It's a well-established fact that there is negative love lost between Matthew Inman, creator of popular webcomic The Oatmeal, and the social aggregation site FunnyJunk.

But the animosity has so far been relegated to a solitary blog post critical of FunnyJunk's business model, which mostly involves scraping comics off Inman's website, removing his watermark, and offering no proper attribution or linkback.

Yesterday, FunnyJunk decided to take the rivalry to next level, issuing a formal cease and desist letter threatening a lawsuit against Inman if he didn't immediately remove all "false statements about FunnyJunk from TheOatmeal.com" — namely the ones that describe how FunnyJunk steals his work and manually photoshops out his credit.

In addition, FunnyJunk demanded Inman hand over "a check in the amount of $20,000" in a prompt manner to prevent the site from moving forward with the suit.

Inman did neither.

Instead, he responded by posting a massive list of links pointing to still-standing examples of FunnyJunk's copyright infringement (which the site has since scrubbed), and announced his intention to raise $20,000 for a "defense fund" which he will then donate to the National Wildlife Federation and the American Cancer Society (after mailing FunnyJunk a photo of the raised money along with a drawing "of your mom seducing a Kodiak bear").
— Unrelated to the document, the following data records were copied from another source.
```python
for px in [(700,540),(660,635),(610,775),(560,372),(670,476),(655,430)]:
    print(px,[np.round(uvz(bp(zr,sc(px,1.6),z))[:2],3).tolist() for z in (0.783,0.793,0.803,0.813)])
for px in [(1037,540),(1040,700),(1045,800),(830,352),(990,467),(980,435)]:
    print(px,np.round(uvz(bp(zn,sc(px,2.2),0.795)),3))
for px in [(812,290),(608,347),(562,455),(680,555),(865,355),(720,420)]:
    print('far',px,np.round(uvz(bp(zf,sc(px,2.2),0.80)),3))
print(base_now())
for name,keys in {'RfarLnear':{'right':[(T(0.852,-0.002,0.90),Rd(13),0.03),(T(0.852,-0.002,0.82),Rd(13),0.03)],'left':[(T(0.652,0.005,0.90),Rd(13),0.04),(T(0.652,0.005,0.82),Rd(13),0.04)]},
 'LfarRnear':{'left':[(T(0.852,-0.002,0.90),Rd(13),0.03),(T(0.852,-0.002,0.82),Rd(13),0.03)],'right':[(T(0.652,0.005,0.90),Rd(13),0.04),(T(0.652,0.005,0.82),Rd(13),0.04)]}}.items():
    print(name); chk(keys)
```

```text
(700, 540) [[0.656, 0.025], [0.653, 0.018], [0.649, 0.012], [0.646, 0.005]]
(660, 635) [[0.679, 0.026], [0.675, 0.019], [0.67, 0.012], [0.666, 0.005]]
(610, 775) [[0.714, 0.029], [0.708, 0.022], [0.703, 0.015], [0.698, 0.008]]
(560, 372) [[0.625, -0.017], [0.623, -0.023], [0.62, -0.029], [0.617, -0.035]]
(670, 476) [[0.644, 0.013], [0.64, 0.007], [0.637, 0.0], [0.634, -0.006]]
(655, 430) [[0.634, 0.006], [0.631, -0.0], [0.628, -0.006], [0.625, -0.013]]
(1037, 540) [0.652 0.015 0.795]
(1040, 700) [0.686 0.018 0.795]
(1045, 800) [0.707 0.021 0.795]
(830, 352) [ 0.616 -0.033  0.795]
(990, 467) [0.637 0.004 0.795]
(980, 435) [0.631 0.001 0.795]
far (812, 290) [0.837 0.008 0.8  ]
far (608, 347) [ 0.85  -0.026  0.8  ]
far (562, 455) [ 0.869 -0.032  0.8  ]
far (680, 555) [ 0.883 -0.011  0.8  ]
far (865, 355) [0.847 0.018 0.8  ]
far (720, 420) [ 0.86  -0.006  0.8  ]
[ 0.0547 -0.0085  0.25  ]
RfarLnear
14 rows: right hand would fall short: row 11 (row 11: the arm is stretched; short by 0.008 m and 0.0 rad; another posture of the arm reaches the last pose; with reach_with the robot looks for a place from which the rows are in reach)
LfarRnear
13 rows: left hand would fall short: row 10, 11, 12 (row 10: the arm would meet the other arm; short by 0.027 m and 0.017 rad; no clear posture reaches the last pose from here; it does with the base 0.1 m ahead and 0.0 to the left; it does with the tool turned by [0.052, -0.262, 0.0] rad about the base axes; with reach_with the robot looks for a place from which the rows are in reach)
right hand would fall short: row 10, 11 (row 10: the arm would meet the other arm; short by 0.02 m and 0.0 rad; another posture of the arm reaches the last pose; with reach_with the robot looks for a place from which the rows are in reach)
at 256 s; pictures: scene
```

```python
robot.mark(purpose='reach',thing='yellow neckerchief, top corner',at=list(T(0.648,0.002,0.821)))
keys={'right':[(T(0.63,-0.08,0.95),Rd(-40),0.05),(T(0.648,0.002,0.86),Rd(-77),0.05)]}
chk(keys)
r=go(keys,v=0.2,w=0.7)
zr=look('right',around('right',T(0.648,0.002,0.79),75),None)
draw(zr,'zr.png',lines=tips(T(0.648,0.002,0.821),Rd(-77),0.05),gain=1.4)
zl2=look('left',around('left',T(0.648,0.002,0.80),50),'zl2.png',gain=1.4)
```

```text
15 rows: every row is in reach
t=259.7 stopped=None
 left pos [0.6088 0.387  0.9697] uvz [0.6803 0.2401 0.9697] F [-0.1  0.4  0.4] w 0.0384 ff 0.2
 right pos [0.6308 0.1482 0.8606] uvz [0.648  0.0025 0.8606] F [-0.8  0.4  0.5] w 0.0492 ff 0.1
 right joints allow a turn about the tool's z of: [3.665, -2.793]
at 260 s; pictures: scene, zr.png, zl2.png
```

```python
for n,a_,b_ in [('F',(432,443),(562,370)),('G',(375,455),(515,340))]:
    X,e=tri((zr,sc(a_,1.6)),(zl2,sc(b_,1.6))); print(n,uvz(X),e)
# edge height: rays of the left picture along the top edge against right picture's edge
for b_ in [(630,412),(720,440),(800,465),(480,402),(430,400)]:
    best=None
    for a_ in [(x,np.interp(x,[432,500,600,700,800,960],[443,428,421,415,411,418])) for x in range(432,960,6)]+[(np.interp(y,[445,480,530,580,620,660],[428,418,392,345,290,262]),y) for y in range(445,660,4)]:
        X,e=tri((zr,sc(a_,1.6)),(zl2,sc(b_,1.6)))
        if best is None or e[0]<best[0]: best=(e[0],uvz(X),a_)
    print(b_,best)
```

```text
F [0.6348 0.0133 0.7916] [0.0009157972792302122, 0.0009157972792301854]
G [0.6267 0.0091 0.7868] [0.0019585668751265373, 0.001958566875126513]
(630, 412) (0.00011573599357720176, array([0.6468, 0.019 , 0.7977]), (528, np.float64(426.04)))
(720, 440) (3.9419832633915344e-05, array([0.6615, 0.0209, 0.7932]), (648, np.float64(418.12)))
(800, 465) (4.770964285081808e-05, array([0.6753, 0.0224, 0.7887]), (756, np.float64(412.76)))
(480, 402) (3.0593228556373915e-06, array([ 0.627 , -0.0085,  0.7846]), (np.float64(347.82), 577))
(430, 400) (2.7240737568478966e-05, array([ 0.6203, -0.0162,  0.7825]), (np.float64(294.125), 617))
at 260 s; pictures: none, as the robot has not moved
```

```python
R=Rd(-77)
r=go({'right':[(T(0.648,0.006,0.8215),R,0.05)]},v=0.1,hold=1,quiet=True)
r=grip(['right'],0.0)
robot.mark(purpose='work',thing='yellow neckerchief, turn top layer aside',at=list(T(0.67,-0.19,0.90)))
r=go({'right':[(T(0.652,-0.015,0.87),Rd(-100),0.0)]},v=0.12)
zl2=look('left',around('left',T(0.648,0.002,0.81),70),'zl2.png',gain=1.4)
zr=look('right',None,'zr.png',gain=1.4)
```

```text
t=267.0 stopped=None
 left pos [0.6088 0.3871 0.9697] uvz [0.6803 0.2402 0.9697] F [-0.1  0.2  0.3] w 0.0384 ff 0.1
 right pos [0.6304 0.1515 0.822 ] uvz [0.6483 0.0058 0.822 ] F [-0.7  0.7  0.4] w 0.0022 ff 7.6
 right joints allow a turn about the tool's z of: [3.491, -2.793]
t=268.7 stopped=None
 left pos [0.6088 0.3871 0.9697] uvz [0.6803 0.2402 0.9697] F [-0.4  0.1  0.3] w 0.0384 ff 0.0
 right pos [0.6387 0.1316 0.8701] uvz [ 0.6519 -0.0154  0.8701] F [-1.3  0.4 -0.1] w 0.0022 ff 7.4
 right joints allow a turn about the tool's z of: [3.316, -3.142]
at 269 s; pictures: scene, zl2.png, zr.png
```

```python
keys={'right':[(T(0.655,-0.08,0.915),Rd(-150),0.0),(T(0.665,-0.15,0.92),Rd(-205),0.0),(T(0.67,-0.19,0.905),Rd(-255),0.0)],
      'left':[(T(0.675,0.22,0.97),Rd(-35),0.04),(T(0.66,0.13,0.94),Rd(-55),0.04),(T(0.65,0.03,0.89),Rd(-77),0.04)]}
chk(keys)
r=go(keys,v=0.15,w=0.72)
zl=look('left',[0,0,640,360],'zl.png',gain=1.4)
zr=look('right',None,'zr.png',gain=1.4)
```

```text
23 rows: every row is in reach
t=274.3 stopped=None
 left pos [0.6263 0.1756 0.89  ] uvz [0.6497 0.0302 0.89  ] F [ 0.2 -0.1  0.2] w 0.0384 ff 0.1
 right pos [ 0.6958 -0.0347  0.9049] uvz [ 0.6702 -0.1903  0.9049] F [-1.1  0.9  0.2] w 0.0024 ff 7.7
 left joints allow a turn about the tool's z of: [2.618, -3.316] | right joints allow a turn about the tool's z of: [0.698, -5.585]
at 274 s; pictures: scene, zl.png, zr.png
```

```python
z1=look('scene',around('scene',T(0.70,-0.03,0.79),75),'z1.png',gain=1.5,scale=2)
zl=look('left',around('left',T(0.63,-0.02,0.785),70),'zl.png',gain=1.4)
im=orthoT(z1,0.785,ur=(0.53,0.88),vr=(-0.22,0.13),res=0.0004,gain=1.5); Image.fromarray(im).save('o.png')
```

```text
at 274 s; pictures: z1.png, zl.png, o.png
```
The fund raised $20,000 in 64 minutes.

Then it raised another $20,000. And another. In fact, as of this moment, "Operation BearLove Good Cancer Bad" has received nearly $100,000 in donated dollars — surpassing its goal by $80,000 with 15 days remaining.

"FunnyJunk," Inman concluded, "I don't want to write retorts like this anymore. I don't want to spend the next year tied up in legal bullshit with you. I just want to make comics. Consider this my philanthropic, kind-spirited way of saying fuck off."